In the other direction, the corridor was lit by the occasional candelabrum or sconce, like a carpet of golden lights as I approached the only guarded door.
There was one guard there, small and slim but wearing the austere, faceless uniform of the most fearsome knights. His head was drooped slightly, and his grip on his spear was slipping. As I stood before him, he said nothing, only breathed. He remained to the side of the door, leaning against the frame— sleeping .
Thank you, thank you, thank you , I told the gods as I reached for the door handle.
The door groaned.
The knight gasped, sweeping up his spear and swinging it wildly. The rod smacked against my arm and I yelped in alarm. The figure in gold drew back, his head swiveling as he looked me up and down, and he let out a little squeak.
“Oh, heavens!” he yelped. “Lady Ofelia, I—I’m so sorry!”

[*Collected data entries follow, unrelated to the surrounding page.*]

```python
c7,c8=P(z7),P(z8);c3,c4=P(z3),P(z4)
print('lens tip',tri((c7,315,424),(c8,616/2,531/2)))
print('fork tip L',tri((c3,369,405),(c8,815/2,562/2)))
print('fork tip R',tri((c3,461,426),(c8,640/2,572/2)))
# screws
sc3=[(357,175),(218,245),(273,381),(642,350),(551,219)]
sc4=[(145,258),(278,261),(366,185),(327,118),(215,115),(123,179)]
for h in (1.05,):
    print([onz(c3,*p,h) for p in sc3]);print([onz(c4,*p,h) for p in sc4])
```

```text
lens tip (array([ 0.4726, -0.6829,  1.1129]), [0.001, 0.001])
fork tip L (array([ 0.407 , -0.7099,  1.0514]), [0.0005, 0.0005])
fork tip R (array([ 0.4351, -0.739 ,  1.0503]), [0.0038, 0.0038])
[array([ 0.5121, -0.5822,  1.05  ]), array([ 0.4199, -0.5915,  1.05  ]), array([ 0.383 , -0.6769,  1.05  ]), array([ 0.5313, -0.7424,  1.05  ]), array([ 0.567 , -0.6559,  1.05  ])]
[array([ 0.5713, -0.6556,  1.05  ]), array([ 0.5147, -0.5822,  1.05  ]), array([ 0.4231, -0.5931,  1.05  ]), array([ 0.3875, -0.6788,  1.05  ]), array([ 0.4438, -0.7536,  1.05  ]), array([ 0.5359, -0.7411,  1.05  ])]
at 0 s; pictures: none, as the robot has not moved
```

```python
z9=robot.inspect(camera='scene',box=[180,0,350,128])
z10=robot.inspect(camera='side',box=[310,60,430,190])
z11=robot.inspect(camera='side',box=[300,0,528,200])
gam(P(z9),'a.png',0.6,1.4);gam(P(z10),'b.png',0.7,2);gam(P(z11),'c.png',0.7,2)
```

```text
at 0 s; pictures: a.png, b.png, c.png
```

Play the part. Tell the story.
My apology froze on my lips.
“As—as you should be!” I spat, sounding entirely like the nobles I had spent so much company in. “Do you know what you could have done? Should I tell my father, the king , about this?”
He dropped his spear and knelt on the floorboards with a loud clang, going so far as to press the golden forehead of his visor to the space between my stockinged feet. “Forgive me, my lady, I beg you!”
“You could have killed me,” I said, touching a hand to my chest. Tears. I need tears. I could make myself cry in dire circumstances, usually if I thought about something sad. Lonely children. Orphaned animals. My best friend and only love, gone forever.
That did the trick.
I embraced the lump in my throat and sniffed loudly. “Right when I found my family at last, you’d have taken it from me—”
“I did not mean any harm, my lady; oh, please forgive me! I’d do anything to fix this!”
There.
“Well,” I said, followed by a long, beleaguered sigh, “the king let me enter this hall earlier today. I wish to visit again. Let me pass and give me a few minutes to recover from... all of this. Then I’ll report to my father of your cooperation and valor.”
“Absolutely,” he whispered, scrambling to his feet, grabbing hold of the door handle and swinging it open. “Please, go in. I’ll guard the door and see to it that you are disturbed by no one.”
I curtsied to the boy. “Thank you, brave knight. And thank you for your service to our kingdom.”
With my head held high, I glided into the dark room, the perfect image of a confident, powerful noblewoman. When the door shut behind me, I let out a long breath and held on to the nearest lampstand to keep from collapsing.
By night, the candles had been extinguished here. Only a small beam of yellow light from the torches in the garden illuminated the floor. A faint breeze sent a chill through the place and made a loose strand of hair flutter before my eyes. I followed the soft rush of wind to the end of the room. It was tucked subtly into the wall, but it was definitely there—another door, likely opening out to the gardens.
The wall of mirrors had been hidden behind white sheets. Why had it been covered? The king had seemed so uncaring about the illusions earlier.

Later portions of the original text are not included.